When we use long division to divide 1573 by 12, we get a remainder of 1, so \(1573 = 12(131) + 1\). When we divide by 11 instead, we get a remainder of 0, so \(1573 = 11(143)\). A remainder of 0 means that 11 is a factor of 1573. The same thing happens with polynomials. While \((x^3 + 5x^2 + 7x + 3) \div (x+2)\) results in a remainder that is not 0, if we divide \((x+1)\) into \(x^3 + 5x^2 + 7x + 3\), we do get a remainder of 0:

\(\displaystyle \require{enclose} \begin{array}{r} x^2+4x+3 \\ x+1 \enclose{longdiv}{x^3+5x^2+7x+3} \\ \underline{\text-x^3-x^2} \phantom{+7x+333} \\ 4x^2+7x \phantom{+33}\\ \underline{\text-4x^2-4x} \phantom{+33} \\ 3x+3 \\ \underline{\text-3x-3} \\ 0 \end{array}\)

So \((x+1)\) is a factor of \(x^3 + 5x^2 + 7x + 3\).

Earlier we learned that if \((x-a)\) is a factor of a polynomial \(p(x)\), then \(p(a)=0\), meaning \(a\) is a zero of the function. It turns out that the converse is also true: if \(a\) is a zero, then \((x-a)\) is a factor.

To see that this is true, let’s think about what we know if we have a polynomial \(p(x)\) with a known zero at \(x=a\).

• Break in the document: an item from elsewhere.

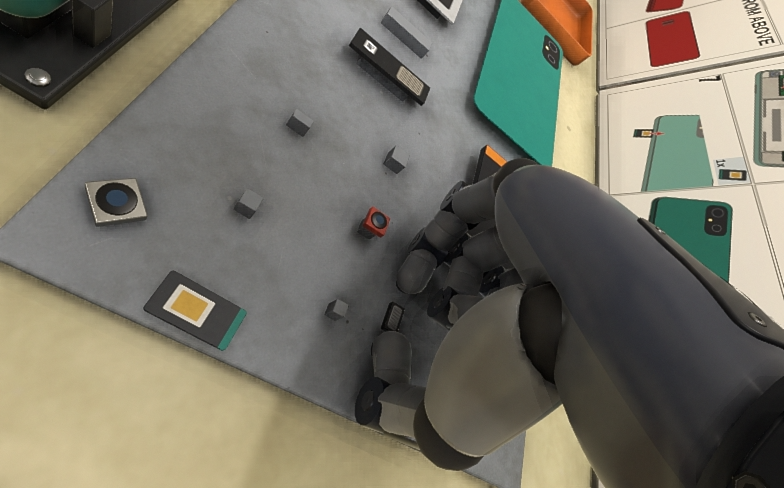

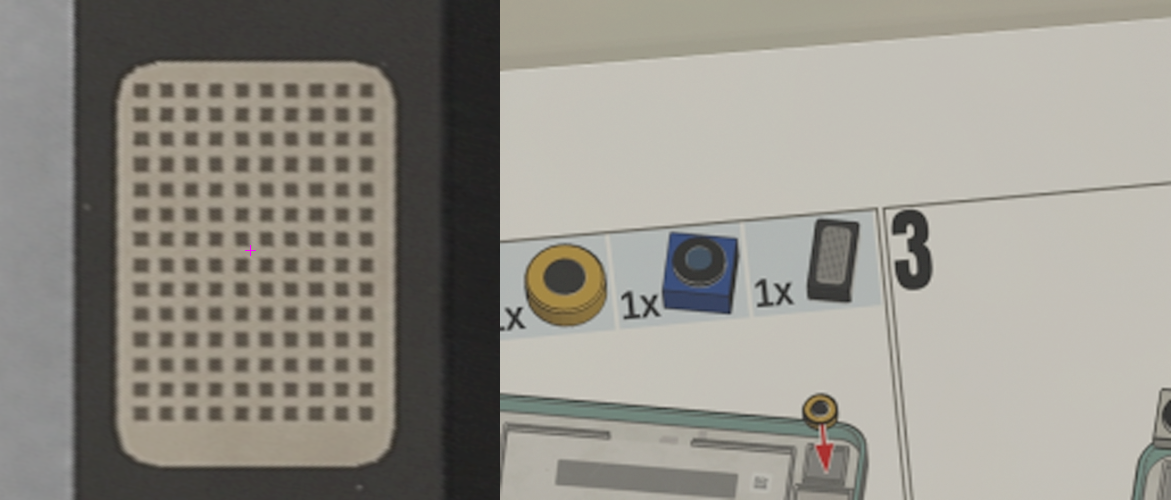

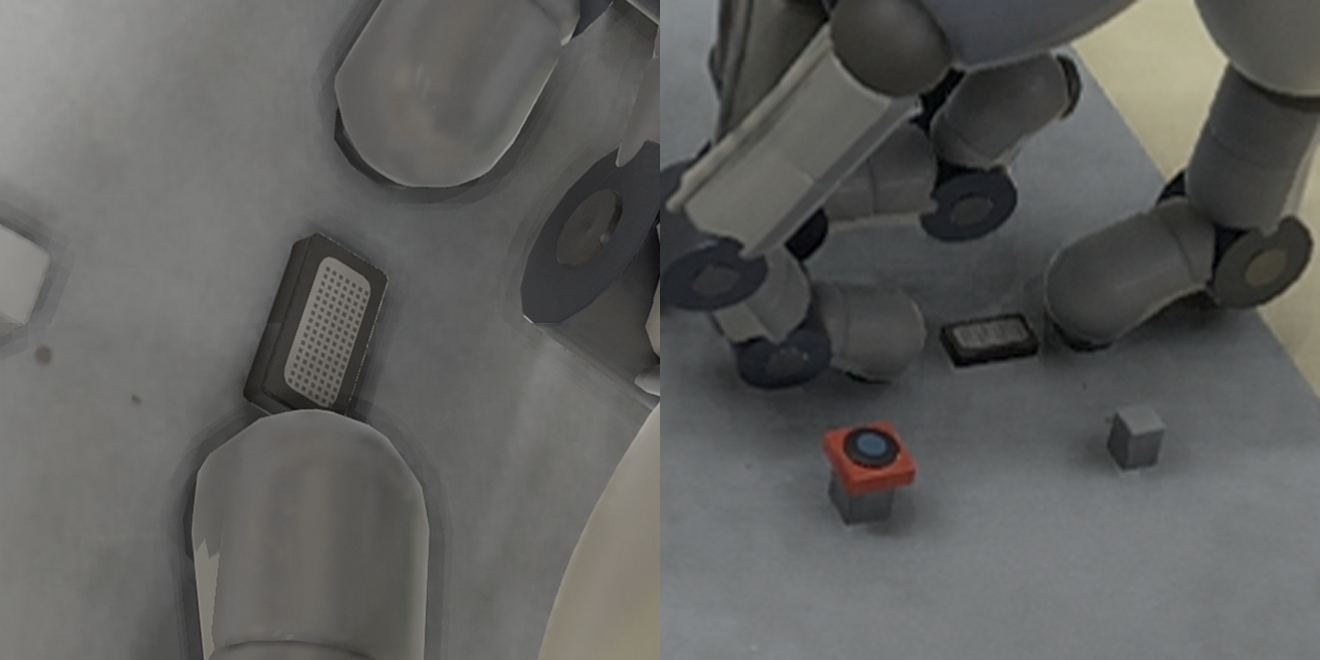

If we divide \(p(x)\) by the linear factor \((x-a)\), then \(p(x) = (x-a)q(x)+r\), where \(r\) is the remainder and \(q(x)\) is a polynomial. Because \(a\) is a zero of the function, we know that \(p(a)=0\). This means we also know that the remainder is zero:

\(\displaystyle p(a) = (a-a)q(x)+r \\ p(a)=r\\ 0=r\)

Which means that \(p(x) = (x-a)q(x)\). So, if \(a\) is a zero of a polynomial, then \((x-a)\) must be a factor of \(p(x)\). Now we know that if we start with a linear factor of a polynomial, then we know one of the zeros of the polynomials, and if we start with a zero of a polynomial, then we know one of the linear factors.

Lastly, even if \(a\) is not a zero of \(p\), we can figure out what the remainder will be if we divide \(p(x)\) by \((x-a)\), without having to do any division. If \(p(x) = (x-a)q(x)+r\), then \(p(a)=(a-a)q(x)+r\), so \(p(a)=r\). So the remainder after division by \((x-a)\) is \(p(a)\). This is the Remainder Theorem.